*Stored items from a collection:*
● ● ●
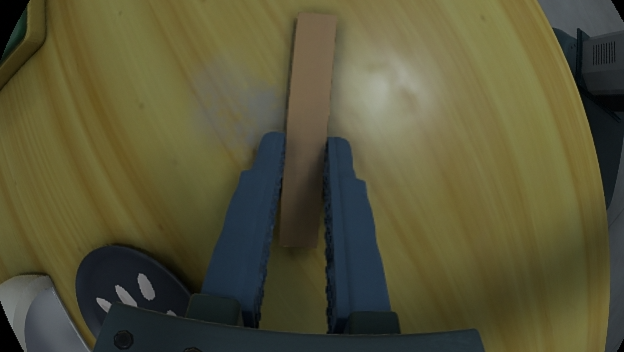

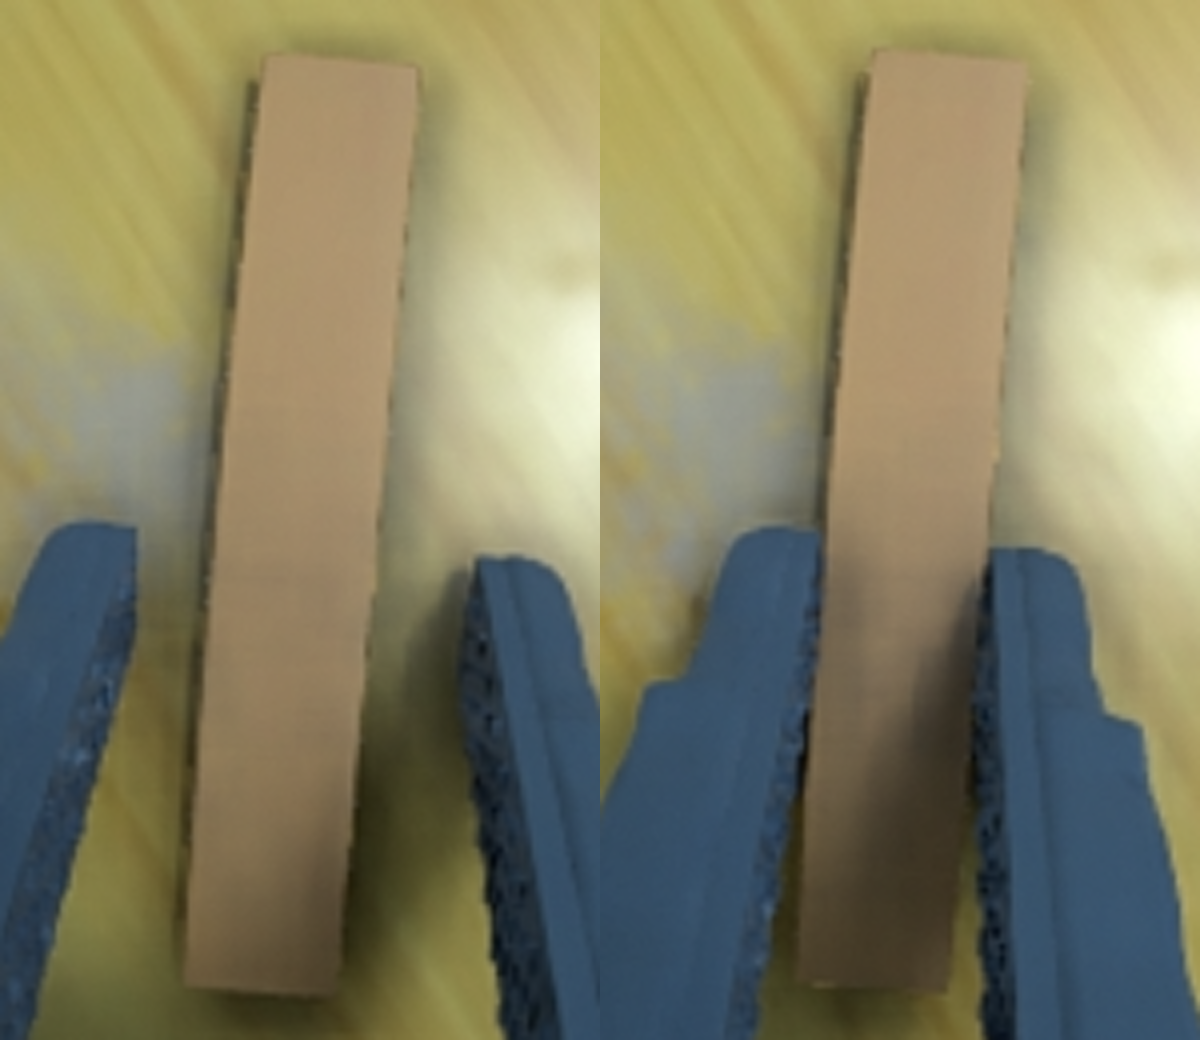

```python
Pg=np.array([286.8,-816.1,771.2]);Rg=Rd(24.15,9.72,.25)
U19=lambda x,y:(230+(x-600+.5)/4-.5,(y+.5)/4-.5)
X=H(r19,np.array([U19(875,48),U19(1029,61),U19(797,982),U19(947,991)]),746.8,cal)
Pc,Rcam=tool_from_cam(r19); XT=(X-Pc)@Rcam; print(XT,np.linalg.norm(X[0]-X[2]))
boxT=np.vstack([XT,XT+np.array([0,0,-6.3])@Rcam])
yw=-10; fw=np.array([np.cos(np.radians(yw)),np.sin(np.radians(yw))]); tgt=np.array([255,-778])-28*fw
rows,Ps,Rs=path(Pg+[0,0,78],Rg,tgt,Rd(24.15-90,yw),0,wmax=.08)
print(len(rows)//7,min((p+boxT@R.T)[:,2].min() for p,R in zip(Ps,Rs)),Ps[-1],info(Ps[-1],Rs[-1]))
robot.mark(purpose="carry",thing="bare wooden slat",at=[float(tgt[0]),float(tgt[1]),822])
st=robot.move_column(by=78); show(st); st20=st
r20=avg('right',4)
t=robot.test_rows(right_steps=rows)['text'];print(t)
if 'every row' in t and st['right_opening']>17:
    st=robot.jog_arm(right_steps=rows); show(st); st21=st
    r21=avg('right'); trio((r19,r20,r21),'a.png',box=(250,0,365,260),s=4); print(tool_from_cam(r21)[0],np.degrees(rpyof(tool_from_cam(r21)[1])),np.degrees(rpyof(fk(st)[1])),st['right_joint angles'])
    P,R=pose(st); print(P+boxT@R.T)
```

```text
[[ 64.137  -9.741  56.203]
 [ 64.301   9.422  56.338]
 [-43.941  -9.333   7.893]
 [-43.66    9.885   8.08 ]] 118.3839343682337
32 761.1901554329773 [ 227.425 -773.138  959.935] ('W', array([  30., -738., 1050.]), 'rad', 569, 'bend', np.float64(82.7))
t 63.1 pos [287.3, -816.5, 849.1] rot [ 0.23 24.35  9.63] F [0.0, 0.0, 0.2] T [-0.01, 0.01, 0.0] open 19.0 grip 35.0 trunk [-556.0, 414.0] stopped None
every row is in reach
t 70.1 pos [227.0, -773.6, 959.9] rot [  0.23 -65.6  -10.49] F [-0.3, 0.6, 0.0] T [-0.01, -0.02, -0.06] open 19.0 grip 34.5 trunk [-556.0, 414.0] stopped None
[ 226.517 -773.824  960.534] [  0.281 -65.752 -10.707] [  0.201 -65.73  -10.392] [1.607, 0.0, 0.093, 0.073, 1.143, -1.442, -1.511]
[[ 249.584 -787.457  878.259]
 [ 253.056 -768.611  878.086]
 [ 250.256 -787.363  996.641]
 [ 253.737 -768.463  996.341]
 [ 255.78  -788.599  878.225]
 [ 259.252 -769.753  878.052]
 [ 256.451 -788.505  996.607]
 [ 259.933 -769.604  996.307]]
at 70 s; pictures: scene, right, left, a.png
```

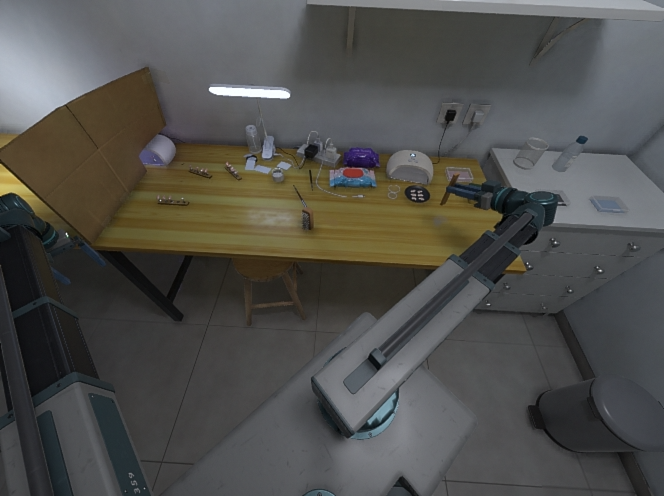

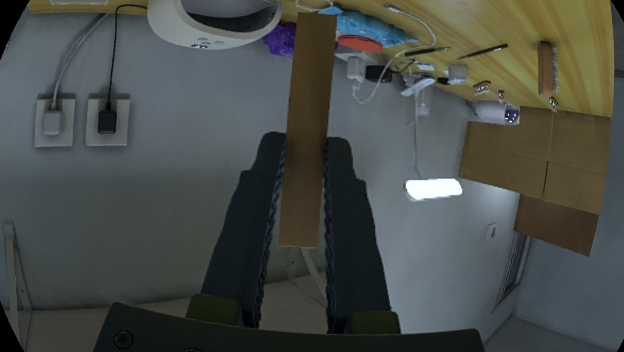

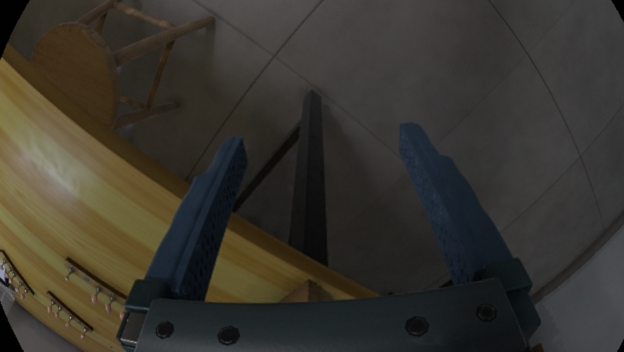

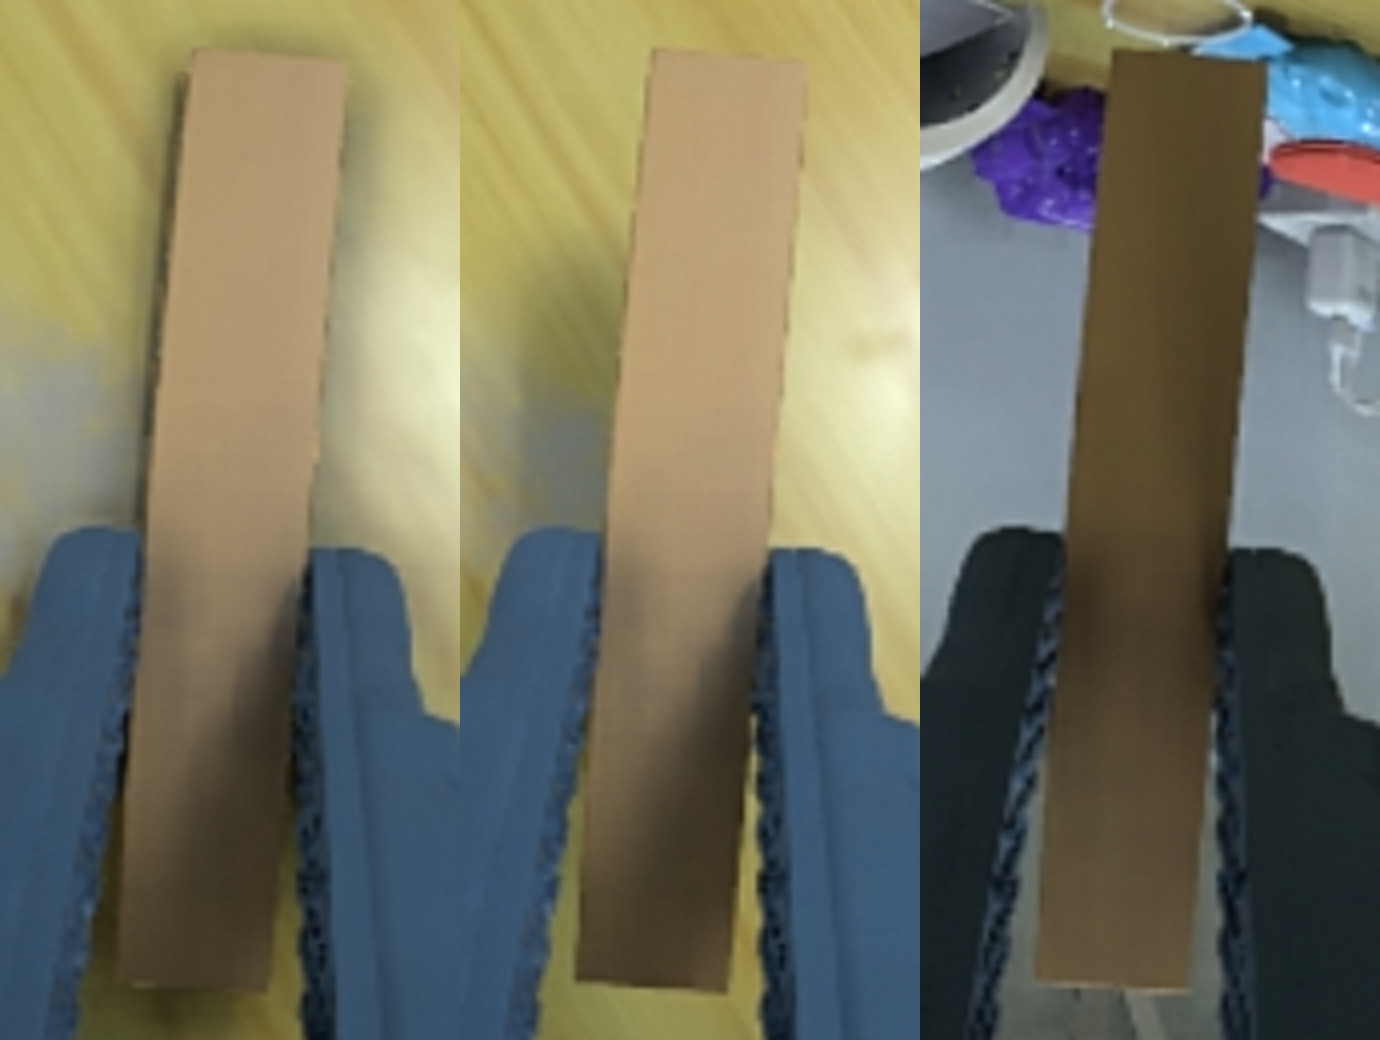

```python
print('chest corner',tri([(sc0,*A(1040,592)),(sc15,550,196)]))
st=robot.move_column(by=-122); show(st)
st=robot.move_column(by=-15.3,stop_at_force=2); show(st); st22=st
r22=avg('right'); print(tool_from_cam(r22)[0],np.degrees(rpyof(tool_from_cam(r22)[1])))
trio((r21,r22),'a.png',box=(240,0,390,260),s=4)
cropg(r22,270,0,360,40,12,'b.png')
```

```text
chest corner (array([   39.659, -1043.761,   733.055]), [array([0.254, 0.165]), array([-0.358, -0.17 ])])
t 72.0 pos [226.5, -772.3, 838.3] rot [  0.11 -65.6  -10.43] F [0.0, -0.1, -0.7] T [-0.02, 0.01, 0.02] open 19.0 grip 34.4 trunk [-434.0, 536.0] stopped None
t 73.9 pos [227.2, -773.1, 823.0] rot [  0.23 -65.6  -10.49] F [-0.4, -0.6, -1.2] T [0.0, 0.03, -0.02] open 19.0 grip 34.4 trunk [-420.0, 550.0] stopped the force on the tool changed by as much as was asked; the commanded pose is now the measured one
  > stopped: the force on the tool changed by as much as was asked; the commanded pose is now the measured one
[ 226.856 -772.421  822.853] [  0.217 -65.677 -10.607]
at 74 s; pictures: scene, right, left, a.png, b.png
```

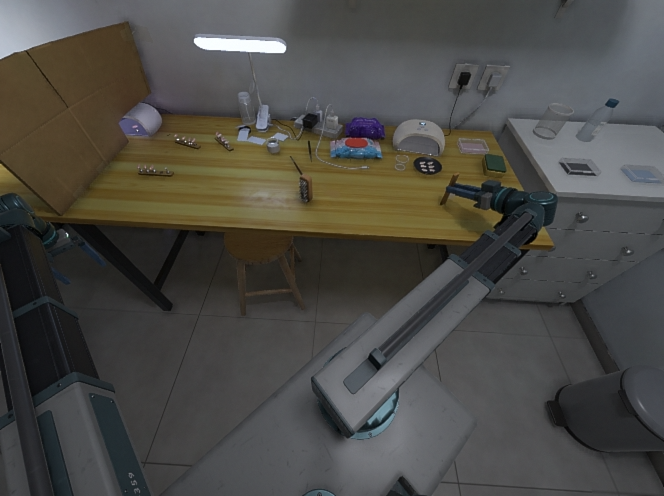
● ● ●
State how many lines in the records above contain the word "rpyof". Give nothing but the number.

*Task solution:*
2